The U.S. business signed up a further 325,000 customers over the quarter, bringing its total customer base to 1.8 million.

Zip Biz and Spotcap

Zip Biz

Before COVID-19, a number of successful pilots ran for Zip Biz, however, the beta project was put on hold due to the small businesses segment being impacted by the pandemic.

The extra time provided Zip with an opportunity to build a stronger pipeline, refine the operating model and prepare for a 2021 launch.

Spotcap

Meanwhile, Spotcap had a lower June quarter due to COVID-19, but with lockdown restrictions easing and small businesses opening, the business did see a take-up in June volumes.

For the fourth quarter, Spotcap recorded a revenue of $2.2 million on $37.3 million in receivables, with $6.5 million in drawdowns over the quarter.

Pocketbook

Finally, the company’s free budget planner and personal finance app, Pocketbook, finished FY20 with around 790,000 users.

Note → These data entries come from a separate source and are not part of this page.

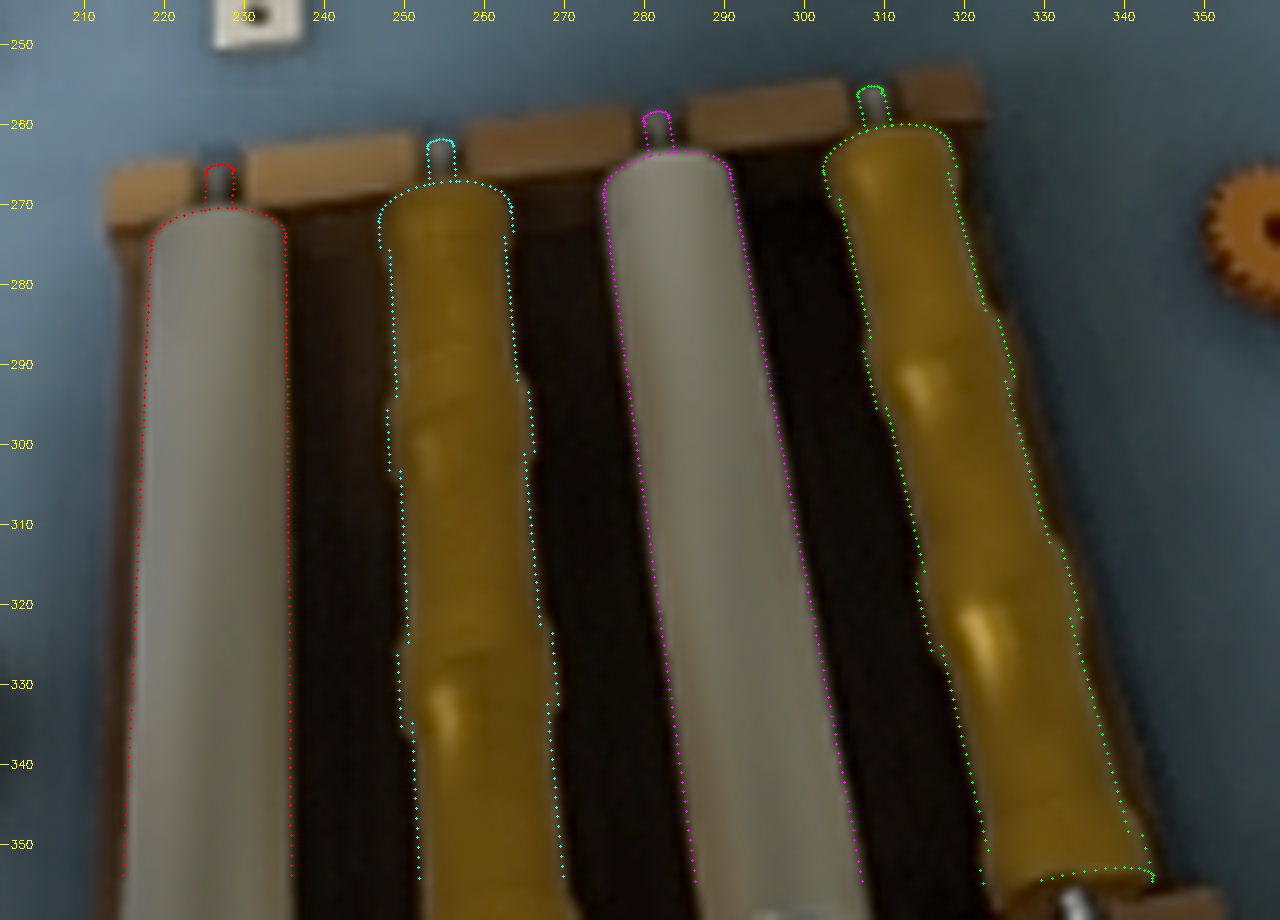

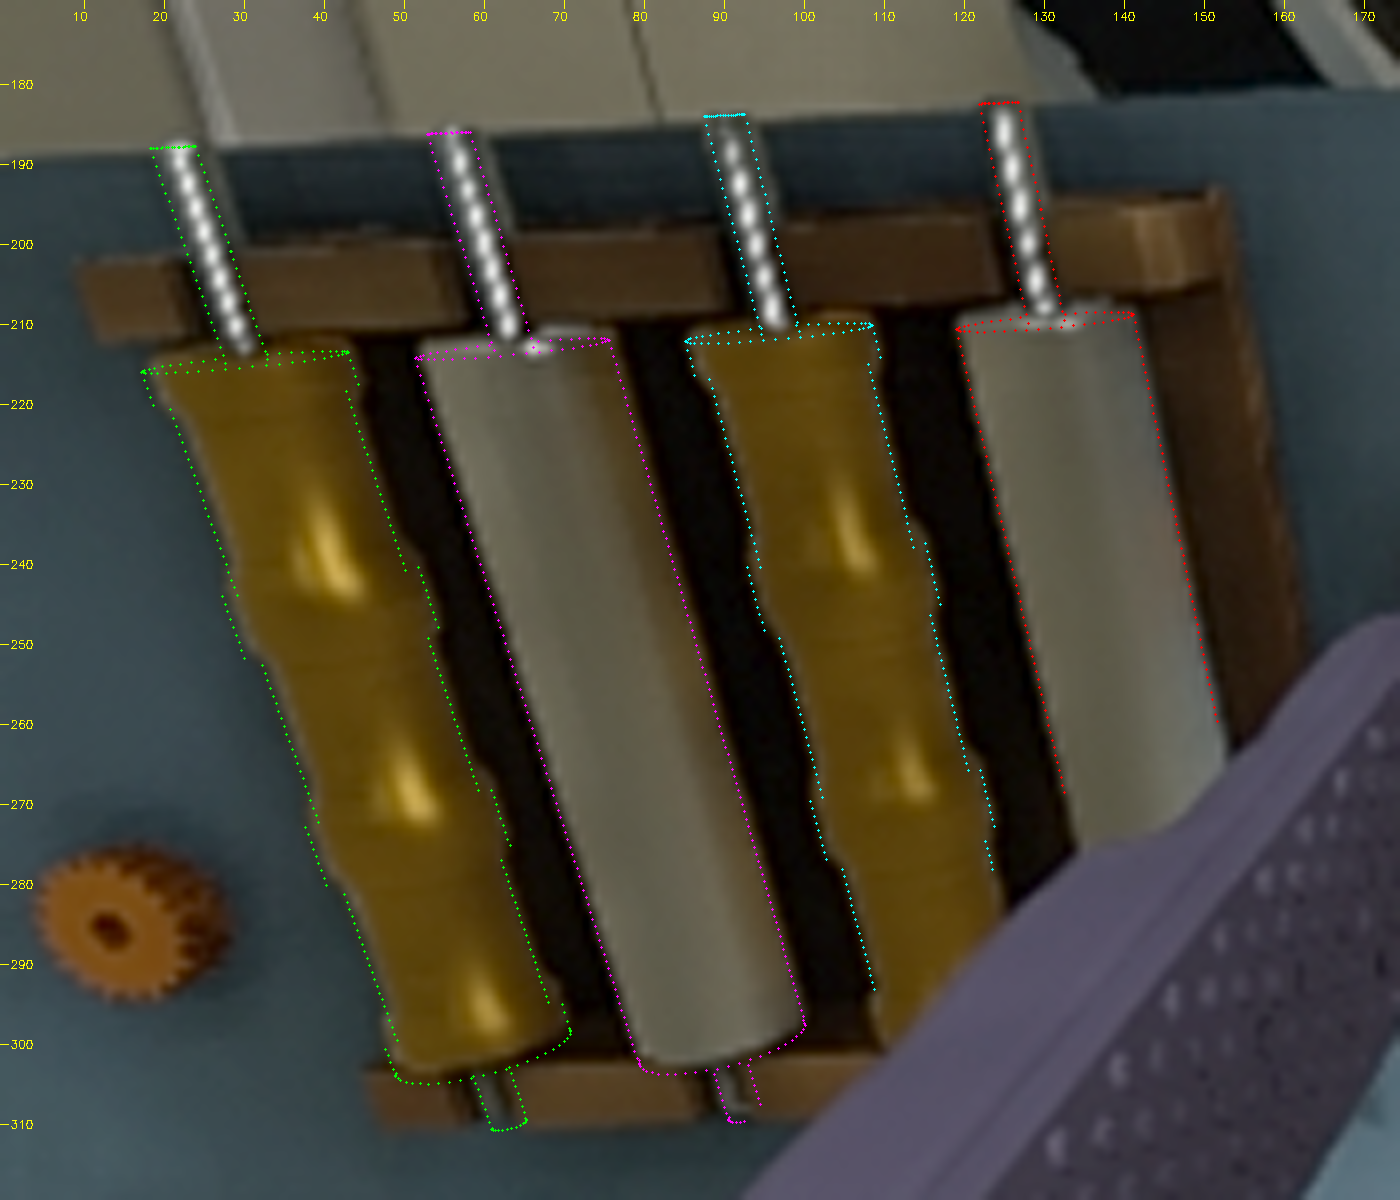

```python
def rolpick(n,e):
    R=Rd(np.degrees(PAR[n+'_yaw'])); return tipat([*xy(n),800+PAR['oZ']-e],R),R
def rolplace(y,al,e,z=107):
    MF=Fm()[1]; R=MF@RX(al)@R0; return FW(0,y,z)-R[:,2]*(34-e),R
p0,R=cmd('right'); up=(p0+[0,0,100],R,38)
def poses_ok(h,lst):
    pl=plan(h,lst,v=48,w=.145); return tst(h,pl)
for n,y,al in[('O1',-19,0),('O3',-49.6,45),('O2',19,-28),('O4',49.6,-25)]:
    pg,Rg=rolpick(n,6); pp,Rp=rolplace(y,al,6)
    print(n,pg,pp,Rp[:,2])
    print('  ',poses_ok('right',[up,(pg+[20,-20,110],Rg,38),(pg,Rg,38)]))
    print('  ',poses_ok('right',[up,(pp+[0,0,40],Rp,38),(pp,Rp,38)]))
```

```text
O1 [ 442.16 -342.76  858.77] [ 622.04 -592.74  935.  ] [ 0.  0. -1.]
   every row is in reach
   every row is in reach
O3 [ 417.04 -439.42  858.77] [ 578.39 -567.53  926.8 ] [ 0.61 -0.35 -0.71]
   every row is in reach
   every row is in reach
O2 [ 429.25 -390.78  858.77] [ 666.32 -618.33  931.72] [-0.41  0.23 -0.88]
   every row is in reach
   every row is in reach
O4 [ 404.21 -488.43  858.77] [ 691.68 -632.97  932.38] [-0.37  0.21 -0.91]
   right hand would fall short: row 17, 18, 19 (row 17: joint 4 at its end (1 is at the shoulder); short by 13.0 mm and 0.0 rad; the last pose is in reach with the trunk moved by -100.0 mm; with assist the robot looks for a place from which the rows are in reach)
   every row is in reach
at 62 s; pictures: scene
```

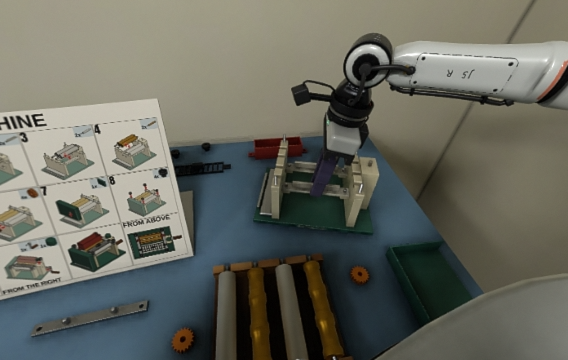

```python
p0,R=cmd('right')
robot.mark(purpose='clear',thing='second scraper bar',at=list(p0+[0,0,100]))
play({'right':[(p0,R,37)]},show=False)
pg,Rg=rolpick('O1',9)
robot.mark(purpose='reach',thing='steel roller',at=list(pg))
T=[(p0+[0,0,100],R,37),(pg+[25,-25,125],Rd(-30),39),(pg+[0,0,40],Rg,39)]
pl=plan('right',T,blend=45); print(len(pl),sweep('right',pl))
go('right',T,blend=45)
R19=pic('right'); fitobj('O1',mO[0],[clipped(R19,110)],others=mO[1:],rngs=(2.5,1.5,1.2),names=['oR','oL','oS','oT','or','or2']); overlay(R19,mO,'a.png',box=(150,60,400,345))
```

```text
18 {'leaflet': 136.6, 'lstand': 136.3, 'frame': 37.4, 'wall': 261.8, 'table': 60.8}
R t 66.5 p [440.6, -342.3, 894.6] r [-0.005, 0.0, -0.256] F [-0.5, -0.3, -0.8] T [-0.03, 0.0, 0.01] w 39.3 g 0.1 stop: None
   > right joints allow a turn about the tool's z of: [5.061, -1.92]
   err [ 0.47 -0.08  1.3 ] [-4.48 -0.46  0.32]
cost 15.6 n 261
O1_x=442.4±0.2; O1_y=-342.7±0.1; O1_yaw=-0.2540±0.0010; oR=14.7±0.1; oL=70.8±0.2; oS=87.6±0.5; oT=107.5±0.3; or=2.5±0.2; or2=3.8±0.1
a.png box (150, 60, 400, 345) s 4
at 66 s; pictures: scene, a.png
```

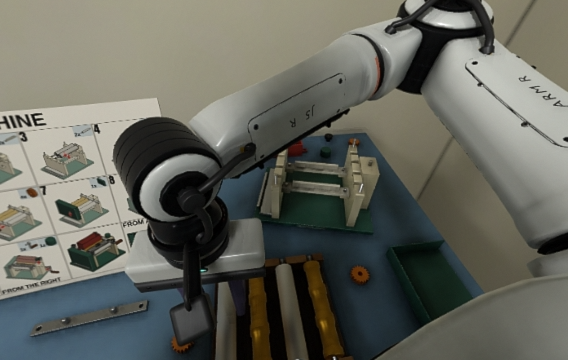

Zip is aiming to launch an updated version of the app, Pocketbook 2.0, next month. The app is currently in its final testing stages.

Zip Co’s Managing Director and CEO, Larry Diamond, is very pleased with the results, particularly in the fourth quarter, and said that COVID-19 was a big test for the company.

“The business model was tested during COVID-19 and proved extremely resilient — in terms of transaction volume, strong revenue mix and outstanding customer repayment performance,” he said.

“Zip is well funded and uniquely positioned to continue to trade and grow in the current environment,” he added.

Despite this positive news, Zip is down 6.96 per cent on the market today and is trading for $6.55 each at 1:01 pm AEST.